1921 Temmuz başı... Yunanlılar Anadolu’ya sürekli kuvvet çıkarıyordu. 10 Temmuz’da Batı Cephesi boyunca saldırıya geçtiler. O sırada İstanbul’da 61 yaşındaki sultan Vahdettin mesela Yıldız Sarayı’nda 18 yaşındaki Nimed Nevzad Hanım’la beşici evliliğini yapıyordu!


18 Temmuz günü Mustafa Kemal Paşa, Ankara’dan Karacahisar’daki Batı Cephesi Karargahı’na geldi. Takviyeli Yunan ordusuna karşı eldeki güçler çok yetersizdi. Paşa, İsmet İnönü’ye şu talimatı verdi: “Toparlanmak için askerlerimizi Sakarya’nın doğusuna kadar çekin!”

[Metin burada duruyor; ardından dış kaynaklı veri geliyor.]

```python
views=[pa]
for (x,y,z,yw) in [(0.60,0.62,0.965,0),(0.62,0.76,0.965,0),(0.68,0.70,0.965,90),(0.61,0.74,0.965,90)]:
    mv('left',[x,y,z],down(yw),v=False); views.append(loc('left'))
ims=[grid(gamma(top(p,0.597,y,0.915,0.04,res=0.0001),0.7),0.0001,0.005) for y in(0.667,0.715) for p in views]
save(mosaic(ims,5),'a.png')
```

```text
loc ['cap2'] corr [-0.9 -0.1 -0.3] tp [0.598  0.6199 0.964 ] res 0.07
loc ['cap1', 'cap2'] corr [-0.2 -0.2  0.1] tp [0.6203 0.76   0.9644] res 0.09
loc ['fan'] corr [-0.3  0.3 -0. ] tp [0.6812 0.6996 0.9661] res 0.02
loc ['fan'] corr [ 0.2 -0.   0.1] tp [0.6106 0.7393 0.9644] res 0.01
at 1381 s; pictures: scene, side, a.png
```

İşler iyi gitmiyor, Türk Ordusu geri çekiliyordu...


Böylesine bıçak sırtı, ölüm kalım mücadelesi verilen günlerde Atatürk ve ulusu küllerinden yeniden yaratmak için çırpınanlar savaşmanın dışında, kimsenin aklına bile gelmeyecek bir hareket yaptı... Yunan ordusunun top seslerinin duyulduğu Ankara’da 16 Temmuz 1921’de Milli Eğitim Kongresi’ni toplamaya karar verdiler! Fakat, Milli Eğitim Bakanı Hamdullah Suphi Tanrıöver kongre günü yaklaşırken savaşın gidişatı üzerine kararsız kaldı. Atatürk’e danışmak için onun yanına gitti. Atatürk, haritalara gömülmüştü. Tanrıöver hemen konuya girdi, “Kongremiz yakında toplanacak öğretmenler geldi. Fakat, bu günlerde size ayak bağı olmasın” dedi.


Atatürk şu yanıtı verdi: Hayır, ertelemeyin sakın. Cahillikle, ilkellikle savaş düşmanla savaştan daha az önemli değildir...


Atatürk, cepheden döndü kongrede şu konuşmayı yaptı: “Gerçi bugün maddi manevi güç kaynaklarımızı işgalci düşmanlara karşı kullanmak zorundayız. Ayırabildiğimiz kaynak eğitimimize temel kurmaya yeterli değildir. Ancak yeterli şartlara sahip oluncaya kadar geçecek savaş günlerinde bile dikkatlice hazırlanmış bir mili eğitim programı oluşturmaya çalışmalıyız.”


Çok önemli bir cümle daha kurdu sonra, “Bu meselenin ayrıntılarını tamamen siz uzmanlarına bırakıyorum” dedi ve sıcak çatışmaların yaşandığı Batı Cephesi’ne döndü!


Savaş, normal bir savaş değildi. Kaybedilirse ülke düşecekti. Böylesi bir ortamda eğitim kongresi düzenlemek, sonra da “Ayrıntılarını tamamen uzmanlarına bırakıyorum” demek için insanın Atatatürk olması gerekiyordu.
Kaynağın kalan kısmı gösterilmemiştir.